The following are not efficient intervening cause:


1. The weak or diseased physical condition of the victim, as when one is suffering from
tuberculosis or heart disease. (People v. Illustre).
2. The nervousness or temperament of the victim, as when a person dies in consequence
of an internal hemorrhage brought on by moving about against the doctor‘s orders,
because of his nervous condition due to the wound inflicted on the accused. (People v.
Almonte).
3. Causes which are inherent in the victim, such:
a. the victim not knowing to swim and
b. the victim being addicted to tuba drinking.
4. Neglect of the victim or third person, such as the refusal by the injured party of medical
attendance or surgical operation, or the failure of the doctor to give anti-tetanus
injection to the injured person. (U.S. v. Marasigan).
5. Erroneous or unskillful medical or surgical treatment, as when the assault took place in
anu outlaying barrio where proper modern surgical service was not available. (People v.
Moldes).

11. Requisites of the mistake of fact. Achong case. There must be no negligence on the part of the
person invoking the mistake of fact. It’s a justifying.

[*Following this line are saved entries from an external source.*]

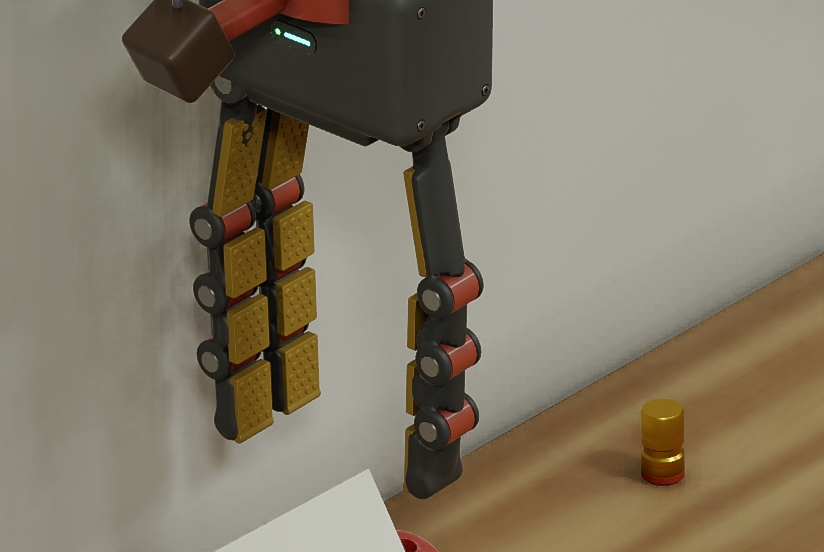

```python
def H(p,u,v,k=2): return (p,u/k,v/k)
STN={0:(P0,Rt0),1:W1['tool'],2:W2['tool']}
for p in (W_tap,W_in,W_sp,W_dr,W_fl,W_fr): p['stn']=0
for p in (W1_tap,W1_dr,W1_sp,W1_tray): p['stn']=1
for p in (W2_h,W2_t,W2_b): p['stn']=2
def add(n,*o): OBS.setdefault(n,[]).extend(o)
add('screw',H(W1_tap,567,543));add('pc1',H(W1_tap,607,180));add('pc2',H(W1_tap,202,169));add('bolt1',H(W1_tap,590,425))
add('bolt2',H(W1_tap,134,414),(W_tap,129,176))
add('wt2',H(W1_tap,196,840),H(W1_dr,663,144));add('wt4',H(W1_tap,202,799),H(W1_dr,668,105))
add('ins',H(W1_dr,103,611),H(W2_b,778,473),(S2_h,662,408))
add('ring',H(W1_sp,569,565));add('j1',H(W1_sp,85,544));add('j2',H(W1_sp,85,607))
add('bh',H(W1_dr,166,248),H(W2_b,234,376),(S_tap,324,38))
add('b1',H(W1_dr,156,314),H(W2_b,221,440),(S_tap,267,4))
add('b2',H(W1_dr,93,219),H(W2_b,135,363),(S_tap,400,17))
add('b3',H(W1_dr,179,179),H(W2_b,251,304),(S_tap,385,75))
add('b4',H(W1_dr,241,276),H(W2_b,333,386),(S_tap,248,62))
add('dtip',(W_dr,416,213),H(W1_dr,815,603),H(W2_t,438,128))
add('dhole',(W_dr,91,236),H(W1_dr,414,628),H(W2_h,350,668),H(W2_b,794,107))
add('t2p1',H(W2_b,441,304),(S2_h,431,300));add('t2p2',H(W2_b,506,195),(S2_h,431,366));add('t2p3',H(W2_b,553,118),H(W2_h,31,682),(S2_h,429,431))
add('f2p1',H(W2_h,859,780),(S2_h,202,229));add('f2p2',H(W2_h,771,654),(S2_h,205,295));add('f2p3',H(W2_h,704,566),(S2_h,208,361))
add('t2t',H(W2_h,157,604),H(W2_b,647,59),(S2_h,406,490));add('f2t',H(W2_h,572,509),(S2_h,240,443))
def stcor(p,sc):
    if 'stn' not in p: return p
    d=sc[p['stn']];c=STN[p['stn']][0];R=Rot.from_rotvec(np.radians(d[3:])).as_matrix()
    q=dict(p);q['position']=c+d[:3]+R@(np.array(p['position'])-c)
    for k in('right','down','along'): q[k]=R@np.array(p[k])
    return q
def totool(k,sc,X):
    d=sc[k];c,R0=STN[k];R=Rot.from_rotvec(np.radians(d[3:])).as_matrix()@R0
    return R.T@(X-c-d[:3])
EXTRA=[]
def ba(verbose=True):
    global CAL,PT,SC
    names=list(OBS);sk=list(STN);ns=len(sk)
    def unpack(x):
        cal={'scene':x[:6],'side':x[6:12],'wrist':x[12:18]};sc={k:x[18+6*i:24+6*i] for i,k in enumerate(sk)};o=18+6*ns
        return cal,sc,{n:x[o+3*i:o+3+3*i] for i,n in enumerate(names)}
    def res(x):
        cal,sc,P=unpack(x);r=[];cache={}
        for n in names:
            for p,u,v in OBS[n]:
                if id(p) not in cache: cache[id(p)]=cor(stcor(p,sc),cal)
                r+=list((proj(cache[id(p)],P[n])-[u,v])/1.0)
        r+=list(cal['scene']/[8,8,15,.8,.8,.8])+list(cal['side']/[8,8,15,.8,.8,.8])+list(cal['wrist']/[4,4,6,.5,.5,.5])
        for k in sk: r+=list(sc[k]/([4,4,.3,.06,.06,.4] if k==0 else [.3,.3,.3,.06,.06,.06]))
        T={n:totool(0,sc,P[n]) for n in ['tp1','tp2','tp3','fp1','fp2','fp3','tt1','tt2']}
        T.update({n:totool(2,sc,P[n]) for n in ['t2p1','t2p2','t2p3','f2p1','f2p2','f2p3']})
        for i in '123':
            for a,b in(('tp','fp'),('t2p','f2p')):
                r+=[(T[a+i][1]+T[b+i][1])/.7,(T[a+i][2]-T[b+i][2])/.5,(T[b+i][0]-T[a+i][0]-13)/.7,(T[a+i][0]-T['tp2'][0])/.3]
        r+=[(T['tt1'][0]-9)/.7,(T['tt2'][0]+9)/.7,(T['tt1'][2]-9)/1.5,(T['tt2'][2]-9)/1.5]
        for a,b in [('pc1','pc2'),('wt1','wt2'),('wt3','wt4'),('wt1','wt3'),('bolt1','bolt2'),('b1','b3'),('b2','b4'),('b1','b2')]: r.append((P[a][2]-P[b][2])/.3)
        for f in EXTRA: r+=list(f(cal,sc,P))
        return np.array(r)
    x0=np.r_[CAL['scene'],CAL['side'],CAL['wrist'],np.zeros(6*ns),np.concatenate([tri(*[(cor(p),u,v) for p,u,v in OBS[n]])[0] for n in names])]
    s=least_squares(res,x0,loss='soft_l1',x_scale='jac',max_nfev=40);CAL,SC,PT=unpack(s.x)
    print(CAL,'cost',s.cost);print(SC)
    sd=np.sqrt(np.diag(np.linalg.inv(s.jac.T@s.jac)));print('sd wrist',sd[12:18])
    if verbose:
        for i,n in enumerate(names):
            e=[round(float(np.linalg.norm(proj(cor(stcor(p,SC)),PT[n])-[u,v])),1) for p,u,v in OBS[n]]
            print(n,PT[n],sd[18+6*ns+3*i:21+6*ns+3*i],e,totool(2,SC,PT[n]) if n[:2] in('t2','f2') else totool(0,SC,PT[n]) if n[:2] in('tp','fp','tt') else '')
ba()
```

It is a reasonable misapprehension of fact on the part of the person causing injury to another.
Such person is NOT criminally liable as he acted without criminal intent.

Under this principle, what is involved is the lack of intent on the part of the accused. Therefore,
the defense of mistake of fact is an untenable defense in culpable felonies, where there is no
intent to consider.

An honest mistake of fact destroys the presumption of criminal intent which arises upon the
commission of a felonious act.

Requisites:
1. That the act done would have been lawful had the facts been as the accused believed
them to be;
2. That the intention of the accused in performing the act should be lawful;
3. That the mistake must be without fault or carelessness on the part of the accused.
When the accused is negligent, mistake of fact is not a defense.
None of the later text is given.